The food on the expedition was generally good. We dined on chicken, rice, fish and cassava. The latter is a root also know as the yucka (Manihot esculenta) that is a major source of carbohydrates . The native peoples shred it then smoke it to remove the toxins. It is squeezed through a wickerwork tube then dried and pounded into a granulated form. Cassava is remarkably filling. A small portion can keep you going for a whole day. It can be eaten in a soft form that is akin to kous-kous or a hard- granular form that is not unlike granola. In both of these forms it is quite palatable. However, when turned into cassava bread it has the taste and texture of chipboard
Later that evening as the sun became less fierce, we travled in the opposite direction to visit Tebang’s Rock. This was a 30 foot tall pillar of rock that stood on the savannha. Kenard told us of Tebang. He was a little man who walked around at night touching children in order to transmit disease. Once the child had succome Tebang would fastion a flute from their bones and play it atop his rock. He was still supposed to be seen on moonlit night, whistling and shreking. He seemed to be totally different from the red faced pigmy Kennard had mentioned previously. Tebang recalls he Africa goblin Tokoloshi, a horrid creature with an outsized head that wandered the night transmitting illness to children by touching them.
There was another mysterious mountain in the area. Damon was told by a man who was climbing it that he was allmost sucked into a cave near the summit by a dragon. He did not see the dragon but a great sucking force came from the cave’s mouth and allmost pulled him in. Damon thought that the force might have been wind blowing through the mountain if it was hollow or had a network of caves. The cave might have acted like a wind tunnel under the right conditions. Were the idea of a dragon came from is unknown, there are Chinese immigrents in Guyana but they are few in number.
Could their culture have reached these remote areas? As I have noted elsewhere the dragon is a universal monster and cannot by written off lightly as a mere myth. As the dragon mountain was ten times as high as the mountain were we had seen the burial we decided not to climb it in the current climate!

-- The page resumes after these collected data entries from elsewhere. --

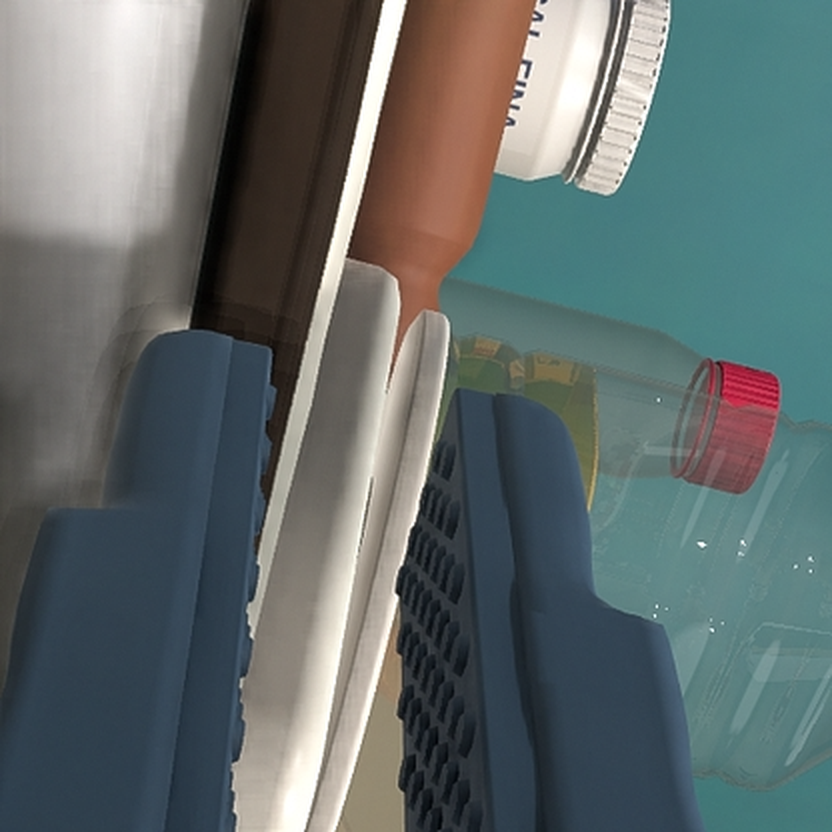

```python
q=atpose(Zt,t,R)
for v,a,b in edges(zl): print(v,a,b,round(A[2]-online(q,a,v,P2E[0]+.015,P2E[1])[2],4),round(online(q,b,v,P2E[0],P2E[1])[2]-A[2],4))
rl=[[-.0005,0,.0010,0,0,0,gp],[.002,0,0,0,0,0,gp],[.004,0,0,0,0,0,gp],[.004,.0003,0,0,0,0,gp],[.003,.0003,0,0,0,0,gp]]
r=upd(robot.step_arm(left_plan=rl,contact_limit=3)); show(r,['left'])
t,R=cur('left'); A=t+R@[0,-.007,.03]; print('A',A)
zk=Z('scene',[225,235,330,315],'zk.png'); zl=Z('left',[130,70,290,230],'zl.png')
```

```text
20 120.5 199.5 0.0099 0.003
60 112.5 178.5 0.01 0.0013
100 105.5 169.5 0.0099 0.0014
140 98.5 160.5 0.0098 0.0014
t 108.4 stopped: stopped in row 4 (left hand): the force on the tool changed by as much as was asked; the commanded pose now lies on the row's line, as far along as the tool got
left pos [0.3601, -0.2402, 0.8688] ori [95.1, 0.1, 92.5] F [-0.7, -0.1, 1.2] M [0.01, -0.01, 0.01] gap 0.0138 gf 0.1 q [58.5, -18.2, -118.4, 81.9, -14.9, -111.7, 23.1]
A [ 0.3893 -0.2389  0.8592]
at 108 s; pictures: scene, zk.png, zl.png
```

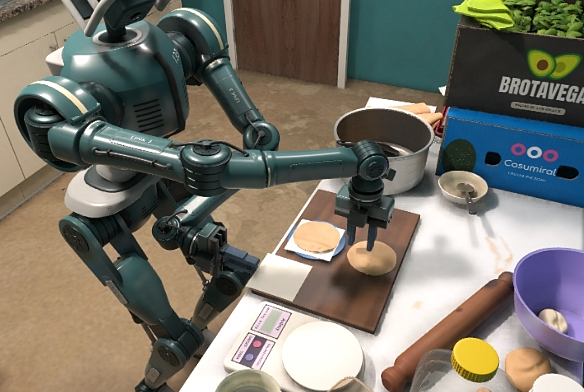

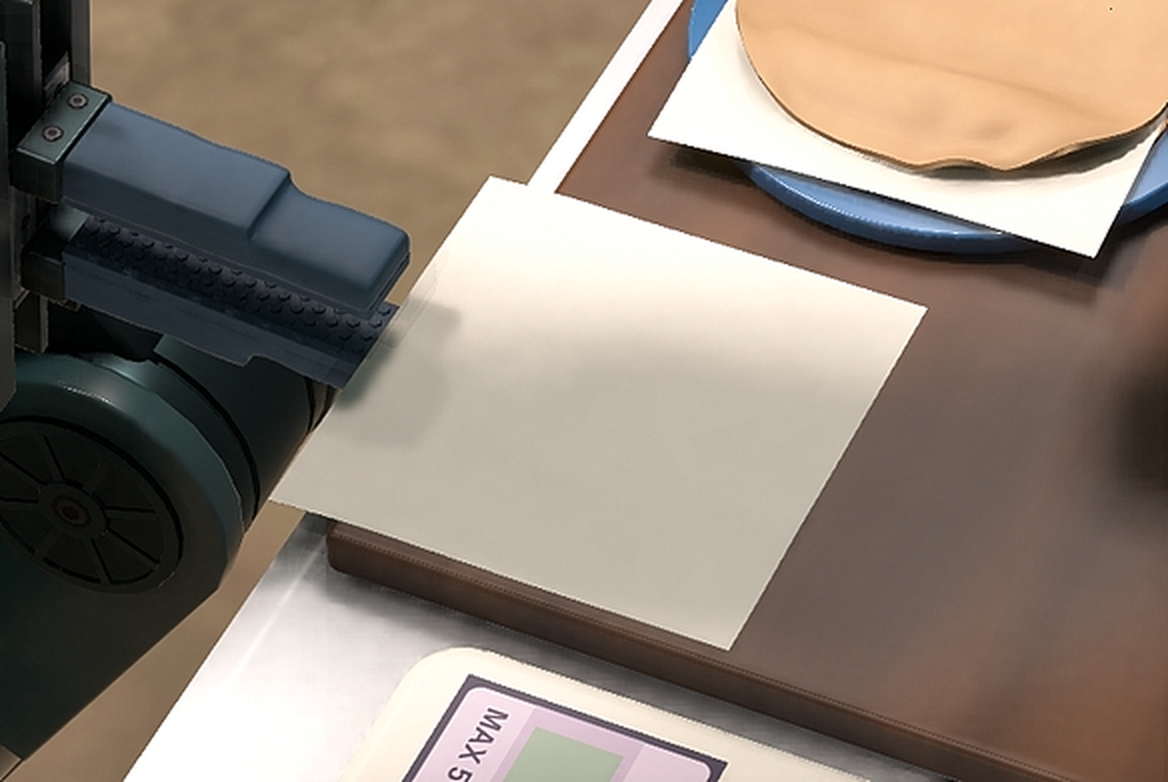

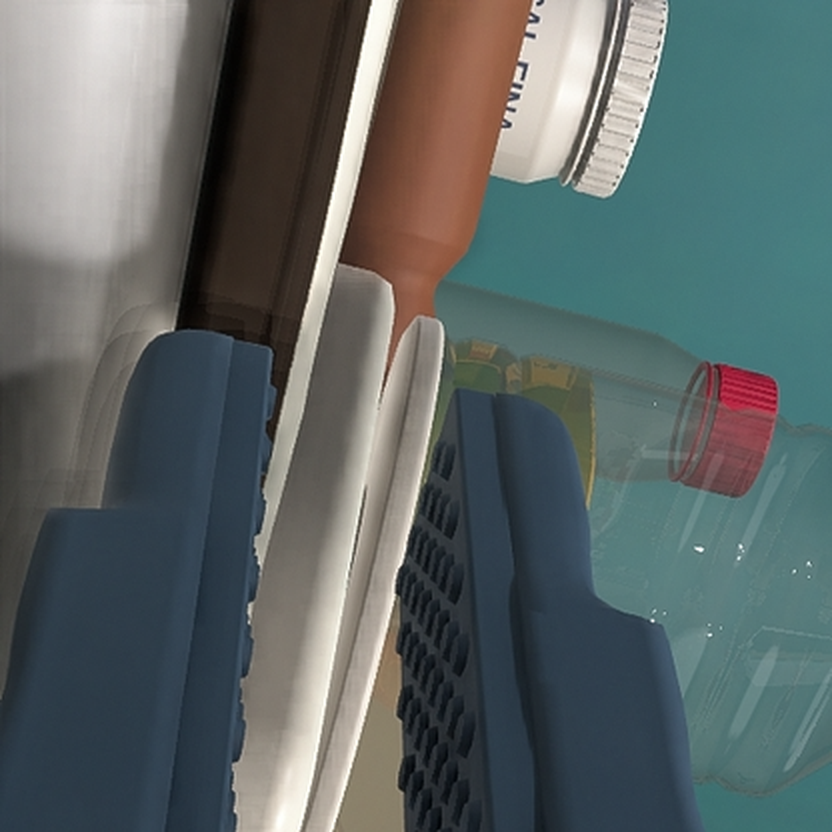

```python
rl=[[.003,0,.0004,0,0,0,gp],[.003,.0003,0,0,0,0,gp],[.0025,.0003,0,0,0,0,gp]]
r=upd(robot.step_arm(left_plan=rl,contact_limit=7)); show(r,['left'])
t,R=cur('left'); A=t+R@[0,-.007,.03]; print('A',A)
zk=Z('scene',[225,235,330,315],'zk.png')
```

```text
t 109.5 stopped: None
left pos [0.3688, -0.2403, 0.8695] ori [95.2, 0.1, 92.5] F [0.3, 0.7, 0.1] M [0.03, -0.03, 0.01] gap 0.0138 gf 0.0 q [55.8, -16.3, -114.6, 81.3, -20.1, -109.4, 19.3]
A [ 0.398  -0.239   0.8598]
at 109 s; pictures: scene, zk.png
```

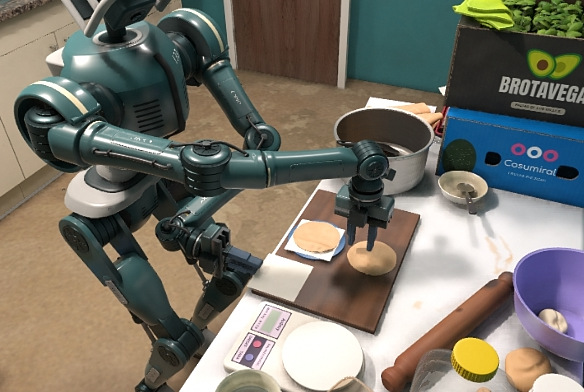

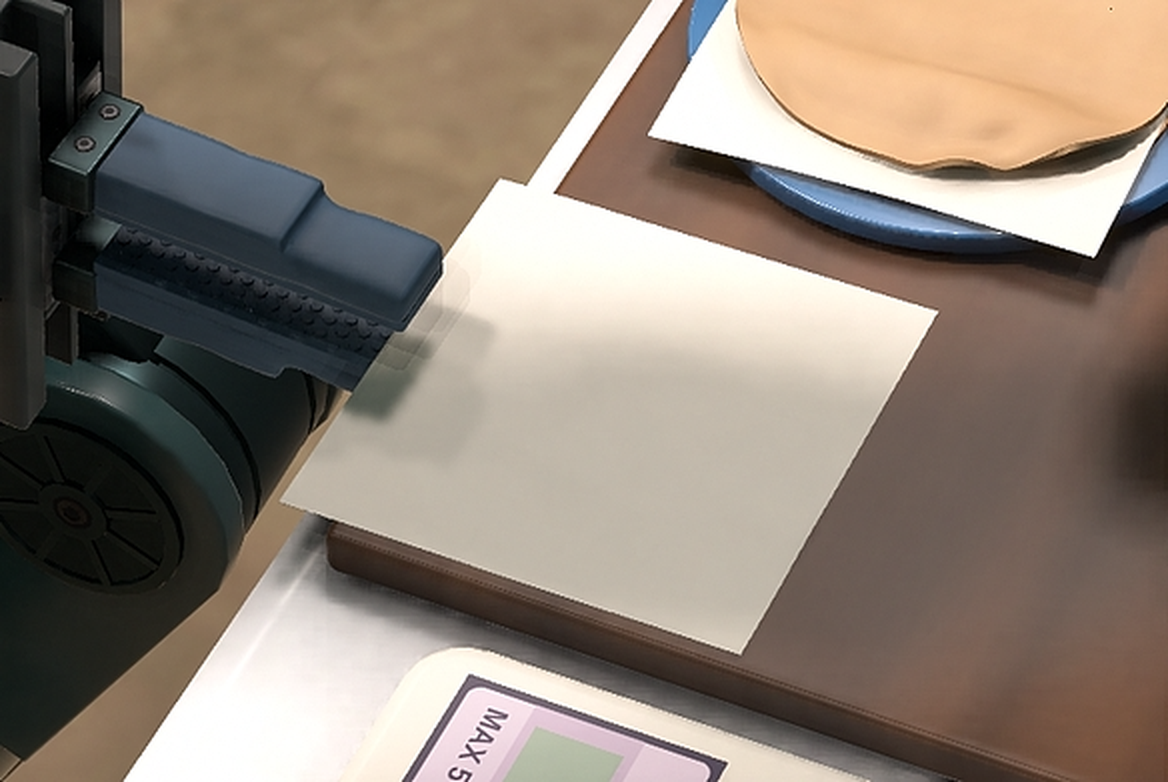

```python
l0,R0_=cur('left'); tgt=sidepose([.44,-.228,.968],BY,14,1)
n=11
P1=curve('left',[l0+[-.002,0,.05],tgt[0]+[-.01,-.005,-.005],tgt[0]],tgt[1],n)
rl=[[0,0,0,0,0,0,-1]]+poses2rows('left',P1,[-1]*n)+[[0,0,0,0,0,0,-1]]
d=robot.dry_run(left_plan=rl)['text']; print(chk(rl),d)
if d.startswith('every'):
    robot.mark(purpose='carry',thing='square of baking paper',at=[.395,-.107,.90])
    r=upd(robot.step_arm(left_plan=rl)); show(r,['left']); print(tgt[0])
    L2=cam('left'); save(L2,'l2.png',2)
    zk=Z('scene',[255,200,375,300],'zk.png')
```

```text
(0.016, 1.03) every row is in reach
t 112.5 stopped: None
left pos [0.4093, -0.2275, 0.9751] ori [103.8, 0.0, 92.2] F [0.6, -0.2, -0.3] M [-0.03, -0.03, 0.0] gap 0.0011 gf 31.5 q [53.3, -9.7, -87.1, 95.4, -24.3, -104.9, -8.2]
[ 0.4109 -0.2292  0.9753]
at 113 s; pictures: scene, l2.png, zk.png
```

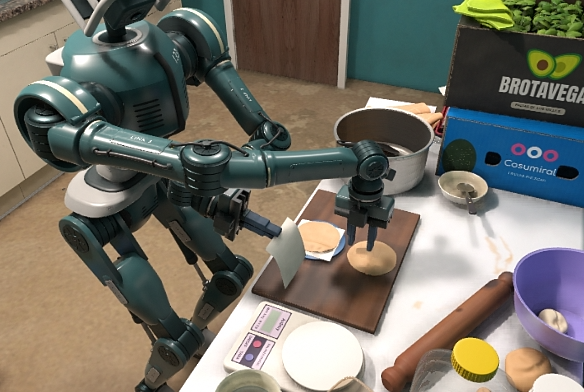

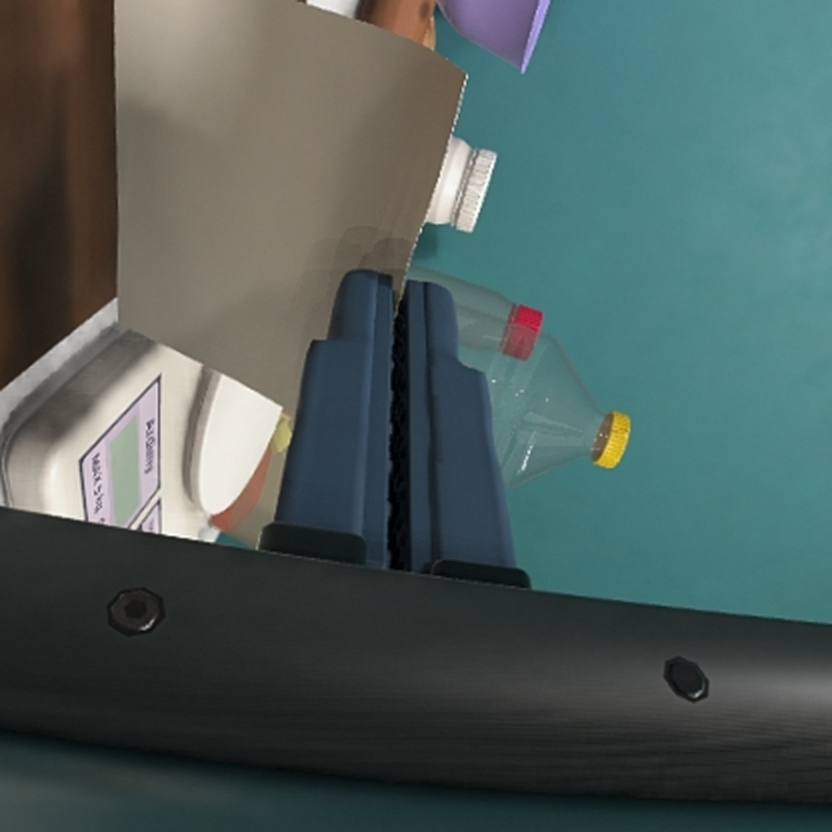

The next day we returned to Toka. The walk went well untill the sun reached it’s zenith then sunstroke began to kick in again. Once we reached Toka we all slept in the shade for several hours. On all of our other expeditions we tended to rise at about 7 AM and then trek through the day till about 7 PM. In Guyana we could not do this on account of the heat. We were forced to stay as still as we could for the middle portion of the day due to the heat. This meant that much valuable time was lost. We caught a small open backed truck and travlled a few miles down a dusty road then walked to our next destination, Crane Pond. Here there were anacondas.
Not monsters like the one at Corona Falls but average sized specemins. Still it would be interesting to see one. It was cooler now and as we walked across the savannha we came across a female giant anteater with a baby upon her back.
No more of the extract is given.